The primary objective of the present invention is to construct a burial urn which is designed to be utilized not only for a single individual but actually a plurality of individuals.
Another objective of the present invention is to construct a burial urn which is attractive in appearance and can be located within a person's residence.
Another objective of the present invention is to construct a receptacle for the cremated remains of loved ones of a single family which allows the living family members to have the deceased family members with the living family members throughout the years regardless of where the living family members move and reside.

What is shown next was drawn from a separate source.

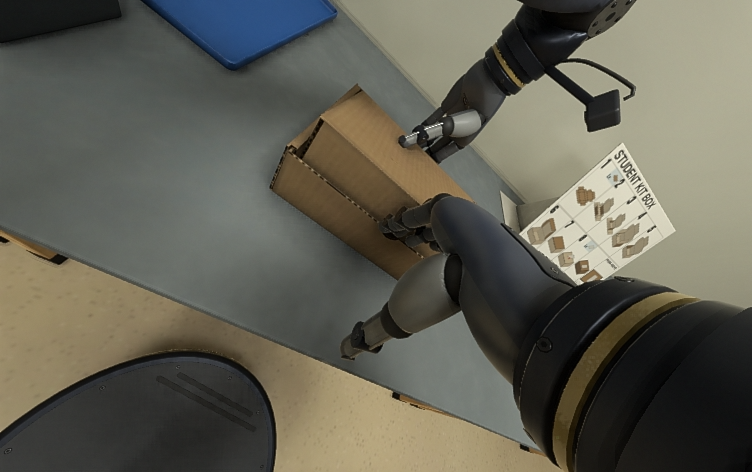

Another objective of the present invention is to construct a burial urn that is designed to be both a receptacle for the combined cremated remains of loved ones as well as a log of who they were relative to the family, much like the family plot of yore.
Another objective of the present invention is to construct a burial urn which has inscribed thereon a brief record of each individual that is contained within the urn.
Another objective of the present invention is to construct a burial urn which is constructed in modular fashion which will allow the additions of different modules to be added as time goes on.
The primary burial receptacle of the present invention includes a sidewall which is preferably made in a polygonal shape, such as a hexagon. Access into the hollow internal chamber of the urn is accomplished through an opening formed in the top surface of the urn. A lid, which includes a male connector, is to matingly connect with a first female connector of the opening so as to close the internal chamber when not adding of cremated remains within the urn. The bottom surface of the urn includes a second female connector which is to be connected to a male connector of a secondary burial receptacle or a mounting base. The secondary burial receptacle may also be of a hexagonal configuration. The secondary burial receptacle will also include a female connector in its bottom surface.
FIG. 1 is an isometric view of the burial urn of the present invention which has a primary receptacle connected to a dome shaped lid;
FIG. 2 is a perspective view showing the dome shaped lid removed from the primary receptacle; and
FIG. 3 is an exploded longitudinal cross-sectional view showing the primary receptacle being connected with the secondary receptacle which in turn is connected with a base and with a dome shaped lid being connected to the primary receptacle.
It used to be that family that grew together was buried together. You can walk into older cemeteries and see family plots which are places where generation after generation of a family are buried in close proximity to one another. You can learn a significant amount of information just be reading the tombstones like whom married whom, whose children were whose, whether someone dies at a relatively old age or young age, and so forth. You can sense the “essence” of a family and impact they may have had on each other and/or the town or community in which the family lived.
For most mobile Americans, that is no longer the situation. Families are disbursed throughout the country. Parents move to retirement communities. Children move off to start their own lives in some remote location. Parents get divorced and remarried. Graves of our ancestors, our parents, and our children are no located at one place. The concept of the family plot is no longer viable.
However, the need or the desire of the family has been just as great. Genealogy societies are prospering. On-line services to help people trace their ancestry are heavily visited and used. Stories concerning the desire to find one's roots appear on the cover of national magazines. One way in which the family plot concept can be captured in today's world is by means of a memorial receptacle or urn which is designed to receive and hold the ashes of a plurality of family members.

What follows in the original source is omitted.